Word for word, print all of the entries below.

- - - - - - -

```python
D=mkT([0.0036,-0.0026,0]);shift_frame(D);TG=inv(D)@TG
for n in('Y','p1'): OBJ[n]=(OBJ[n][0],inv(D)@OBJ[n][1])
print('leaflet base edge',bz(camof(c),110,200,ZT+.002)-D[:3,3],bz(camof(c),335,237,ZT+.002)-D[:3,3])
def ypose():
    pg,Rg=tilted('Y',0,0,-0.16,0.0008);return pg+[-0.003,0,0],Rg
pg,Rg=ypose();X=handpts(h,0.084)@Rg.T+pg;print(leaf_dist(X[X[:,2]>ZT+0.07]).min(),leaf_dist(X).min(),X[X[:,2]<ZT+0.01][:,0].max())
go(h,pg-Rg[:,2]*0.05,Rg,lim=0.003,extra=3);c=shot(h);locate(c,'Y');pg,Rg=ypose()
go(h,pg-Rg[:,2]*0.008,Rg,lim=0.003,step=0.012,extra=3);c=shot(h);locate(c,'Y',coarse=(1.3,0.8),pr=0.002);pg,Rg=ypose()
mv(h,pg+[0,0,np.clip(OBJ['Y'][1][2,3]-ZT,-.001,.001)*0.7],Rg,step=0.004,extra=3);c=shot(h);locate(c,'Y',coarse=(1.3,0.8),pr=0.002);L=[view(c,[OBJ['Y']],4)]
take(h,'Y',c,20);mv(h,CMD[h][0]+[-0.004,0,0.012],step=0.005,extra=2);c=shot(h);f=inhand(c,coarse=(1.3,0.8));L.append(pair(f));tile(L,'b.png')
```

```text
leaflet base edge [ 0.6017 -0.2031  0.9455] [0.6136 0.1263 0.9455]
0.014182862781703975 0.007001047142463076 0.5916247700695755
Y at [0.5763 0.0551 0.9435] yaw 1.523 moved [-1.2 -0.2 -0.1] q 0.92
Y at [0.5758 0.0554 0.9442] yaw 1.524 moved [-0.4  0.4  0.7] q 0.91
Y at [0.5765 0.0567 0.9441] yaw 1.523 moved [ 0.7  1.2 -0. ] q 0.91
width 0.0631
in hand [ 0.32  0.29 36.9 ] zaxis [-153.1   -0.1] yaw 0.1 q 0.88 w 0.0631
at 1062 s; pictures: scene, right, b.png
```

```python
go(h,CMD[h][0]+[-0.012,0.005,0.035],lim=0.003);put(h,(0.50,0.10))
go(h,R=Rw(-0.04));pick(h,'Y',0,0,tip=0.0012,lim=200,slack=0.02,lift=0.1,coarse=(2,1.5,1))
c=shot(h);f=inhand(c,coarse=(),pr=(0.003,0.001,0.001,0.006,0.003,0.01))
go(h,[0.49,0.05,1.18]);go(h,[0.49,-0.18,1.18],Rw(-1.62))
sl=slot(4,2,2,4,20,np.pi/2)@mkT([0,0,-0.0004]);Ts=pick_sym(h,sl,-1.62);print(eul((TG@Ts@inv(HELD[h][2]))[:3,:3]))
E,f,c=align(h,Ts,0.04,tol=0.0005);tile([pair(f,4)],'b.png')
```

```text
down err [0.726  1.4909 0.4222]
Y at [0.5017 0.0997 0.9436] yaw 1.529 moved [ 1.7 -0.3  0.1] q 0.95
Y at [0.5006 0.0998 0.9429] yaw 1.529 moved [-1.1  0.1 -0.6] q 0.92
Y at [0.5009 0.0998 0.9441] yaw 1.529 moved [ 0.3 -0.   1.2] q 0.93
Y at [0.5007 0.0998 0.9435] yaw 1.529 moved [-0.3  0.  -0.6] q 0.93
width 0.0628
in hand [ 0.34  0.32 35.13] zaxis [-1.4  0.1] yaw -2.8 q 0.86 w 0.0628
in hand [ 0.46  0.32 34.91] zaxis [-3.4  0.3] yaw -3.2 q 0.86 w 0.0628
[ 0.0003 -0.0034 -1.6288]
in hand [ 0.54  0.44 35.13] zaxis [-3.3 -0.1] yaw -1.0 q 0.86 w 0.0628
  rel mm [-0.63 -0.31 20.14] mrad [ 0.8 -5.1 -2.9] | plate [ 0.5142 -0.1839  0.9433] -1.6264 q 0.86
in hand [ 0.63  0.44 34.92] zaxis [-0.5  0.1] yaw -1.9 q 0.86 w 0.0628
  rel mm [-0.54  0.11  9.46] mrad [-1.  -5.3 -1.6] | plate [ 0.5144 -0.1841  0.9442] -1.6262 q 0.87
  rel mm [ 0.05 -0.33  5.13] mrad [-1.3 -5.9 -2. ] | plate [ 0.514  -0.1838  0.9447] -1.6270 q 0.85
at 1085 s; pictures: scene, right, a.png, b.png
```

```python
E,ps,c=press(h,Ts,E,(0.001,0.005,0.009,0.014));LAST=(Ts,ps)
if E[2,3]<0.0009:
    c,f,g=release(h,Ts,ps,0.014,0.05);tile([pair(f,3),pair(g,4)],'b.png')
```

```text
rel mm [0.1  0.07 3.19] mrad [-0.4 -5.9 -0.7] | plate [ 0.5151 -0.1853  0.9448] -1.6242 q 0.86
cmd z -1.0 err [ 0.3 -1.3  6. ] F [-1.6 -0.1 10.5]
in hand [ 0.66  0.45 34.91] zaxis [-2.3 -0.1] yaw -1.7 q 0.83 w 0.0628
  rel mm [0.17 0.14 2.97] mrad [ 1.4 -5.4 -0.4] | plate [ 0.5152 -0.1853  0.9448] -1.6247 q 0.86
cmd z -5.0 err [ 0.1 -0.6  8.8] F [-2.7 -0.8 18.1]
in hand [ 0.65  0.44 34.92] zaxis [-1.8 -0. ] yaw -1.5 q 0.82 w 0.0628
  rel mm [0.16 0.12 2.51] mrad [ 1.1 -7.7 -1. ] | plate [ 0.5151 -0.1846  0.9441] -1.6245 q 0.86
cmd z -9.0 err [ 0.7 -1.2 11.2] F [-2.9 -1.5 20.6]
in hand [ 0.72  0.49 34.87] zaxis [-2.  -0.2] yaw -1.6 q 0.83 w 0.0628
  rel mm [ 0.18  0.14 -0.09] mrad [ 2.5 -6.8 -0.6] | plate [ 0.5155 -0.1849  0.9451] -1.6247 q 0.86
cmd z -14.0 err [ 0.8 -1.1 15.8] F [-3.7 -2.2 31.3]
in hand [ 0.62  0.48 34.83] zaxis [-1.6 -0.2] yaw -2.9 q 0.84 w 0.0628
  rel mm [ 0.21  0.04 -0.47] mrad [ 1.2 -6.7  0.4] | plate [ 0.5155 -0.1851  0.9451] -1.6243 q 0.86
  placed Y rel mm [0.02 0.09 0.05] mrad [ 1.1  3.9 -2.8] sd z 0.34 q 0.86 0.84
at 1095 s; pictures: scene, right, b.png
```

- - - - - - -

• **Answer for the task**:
```python
D=mkT([0.0036,-0.0026,0]);shift_frame(D);TG=inv(D)@TG
for n in('Y','p1'): OBJ[n]=(OBJ[n][0],inv(D)@OBJ[n][1])
print('leaflet base edge',bz(camof(c),110,200,ZT+.002)-D[:3,3],bz(camof(c),335,237,ZT+.002)-D[:3,3])
def ypose():
    pg,Rg=tilted('Y',0,0,-0.16,0.0008);return pg+[-0.003,0,0],Rg
pg,Rg=ypose();X=handpts(h,0.084)@Rg.T+pg;print(leaf_dist(X[X[:,2]>ZT+0.07]).min(),leaf_dist(X).min(),X[X[:,2]<ZT+0.01][:,0].max())
go(h,pg-Rg[:,2]*0.05,Rg,lim=0.003,extra=3);c=shot(h);locate(c,'Y');pg,Rg=ypose()
go(h,pg-Rg[:,2]*0.008,Rg,lim=0.003,step=0.012,extra=3);c=shot(h);locate(c,'Y',coarse=(1.3,0.8),pr=0.002);pg,Rg=ypose()
mv(h,pg+[0,0,np.clip(OBJ['Y'][1][2,3]-ZT,-.001,.001)*0.7],Rg,step=0.004,extra=3);c=shot(h);locate(c,'Y',coarse=(1.3,0.8),pr=0.002);L=[view(c,[OBJ['Y']],4)]
take(h,'Y',c,20);mv(h,CMD[h][0]+[-0.004,0,0.012],step=0.005,extra=2);c=shot(h);f=inhand(c,coarse=(1.3,0.8));L.append(pair(f));tile(L,'b.png')
```

```text
leaflet base edge [ 0.6017 -0.2031  0.9455] [0.6136 0.1263 0.9455]
0.014182862781703975 0.007001047142463076 0.5916247700695755
Y at [0.5763 0.0551 0.9435] yaw 1.523 moved [-1.2 -0.2 -0.1] q 0.92
Y at [0.5758 0.0554 0.9442] yaw 1.524 moved [-0.4  0.4  0.7] q 0.91
Y at [0.5765 0.0567 0.9441] yaw 1.523 moved [ 0.7  1.2 -0. ] q 0.91
width 0.0631
in hand [ 0.32  0.29 36.9 ] zaxis [-153.1   -0.1] yaw 0.1 q 0.88 w 0.0631
at 1062 s; pictures: scene, right, b.png
```

```python
go(h,CMD[h][0]+[-0.012,0.005,0.035],lim=0.003);put(h,(0.50,0.10))
go(h,R=Rw(-0.04));pick(h,'Y',0,0,tip=0.0012,lim=200,slack=0.02,lift=0.1,coarse=(2,1.5,1))
c=shot(h);f=inhand(c,coarse=(),pr=(0.003,0.001,0.001,0.006,0.003,0.01))
go(h,[0.49,0.05,1.18]);go(h,[0.49,-0.18,1.18],Rw(-1.62))
sl=slot(4,2,2,4,20,np.pi/2)@mkT([0,0,-0.0004]);Ts=pick_sym(h,sl,-1.62);print(eul((TG@Ts@inv(HELD[h][2]))[:3,:3]))
E,f,c=align(h,Ts,0.04,tol=0.0005);tile([pair(f,4)],'b.png')
```

```text
down err [0.726  1.4909 0.4222]
Y at [0.5017 0.0997 0.9436] yaw 1.529 moved [ 1.7 -0.3  0.1] q 0.95
Y at [0.5006 0.0998 0.9429] yaw 1.529 moved [-1.1  0.1 -0.6] q 0.92
Y at [0.5009 0.0998 0.9441] yaw 1.529 moved [ 0.3 -0.   1.2] q 0.93
Y at [0.5007 0.0998 0.9435] yaw 1.529 moved [-0.3  0.  -0.6] q 0.93
width 0.0628
in hand [ 0.34  0.32 35.13] zaxis [-1.4  0.1] yaw -2.8 q 0.86 w 0.0628
in hand [ 0.46  0.32 34.91] zaxis [-3.4  0.3] yaw -3.2 q 0.86 w 0.0628
[ 0.0003 -0.0034 -1.6288]
in hand [ 0.54  0.44 35.13] zaxis [-3.3 -0.1] yaw -1.0 q 0.86 w 0.0628
  rel mm [-0.63 -0.31 20.14] mrad [ 0.8 -5.1 -2.9] | plate [ 0.5142 -0.1839  0.9433] -1.6264 q 0.86
in hand [ 0.63  0.44 34.92] zaxis [-0.5  0.1] yaw -1.9 q 0.86 w 0.0628
  rel mm [-0.54  0.11  9.46] mrad [-1.  -5.3 -1.6] | plate [ 0.5144 -0.1841  0.9442] -1.6262 q 0.87
  rel mm [ 0.05 -0.33  5.13] mrad [-1.3 -5.9 -2. ] | plate [ 0.514  -0.1838  0.9447] -1.6270 q 0.85
at 1085 s; pictures: scene, right, a.png, b.png
```

```python
E,ps,c=press(h,Ts,E,(0.001,0.005,0.009,0.014));LAST=(Ts,ps)
if E[2,3]<0.0009:
    c,f,g=release(h,Ts,ps,0.014,0.05);tile([pair(f,3),pair(g,4)],'b.png')
```

```text
rel mm [0.1  0.07 3.19] mrad [-0.4 -5.9 -0.7] | plate [ 0.5151 -0.1853  0.9448] -1.6242 q 0.86
cmd z -1.0 err [ 0.3 -1.3  6. ] F [-1.6 -0.1 10.5]
in hand [ 0.66  0.45 34.91] zaxis [-2.3 -0.1] yaw -1.7 q 0.83 w 0.0628
  rel mm [0.17 0.14 2.97] mrad [ 1.4 -5.4 -0.4] | plate [ 0.5152 -0.1853  0.9448] -1.6247 q 0.86
cmd z -5.0 err [ 0.1 -0.6  8.8] F [-2.7 -0.8 18.1]
in hand [ 0.65  0.44 34.92] zaxis [-1.8 -0. ] yaw -1.5 q 0.82 w 0.0628
  rel mm [0.16 0.12 2.51] mrad [ 1.1 -7.7 -1. ] | plate [ 0.5151 -0.1846  0.9441] -1.6245 q 0.86
cmd z -9.0 err [ 0.7 -1.2 11.2] F [-2.9 -1.5 20.6]
in hand [ 0.72  0.49 34.87] zaxis [-2.  -0.2] yaw -1.6 q 0.83 w 0.0628
  rel mm [ 0.18  0.14 -0.09] mrad [ 2.5 -6.8 -0.6] | plate [ 0.5155 -0.1849  0.9451] -1.6247 q 0.86
cmd z -14.0 err [ 0.8 -1.1 15.8] F [-3.7 -2.2 31.3]
in hand [ 0.62  0.48 34.83] zaxis [-1.6 -0.2] yaw -2.9 q 0.84 w 0.0628
  rel mm [ 0.21  0.04 -0.47] mrad [ 1.2 -6.7  0.4] | plate [ 0.5155 -0.1851  0.9451] -1.6243 q 0.86
  placed Y rel mm [0.02 0.09 0.05] mrad [ 1.1  3.9 -2.8] sd z 0.34 q 0.86 0.84
at 1095 s; pictures: scene, right, b.png
```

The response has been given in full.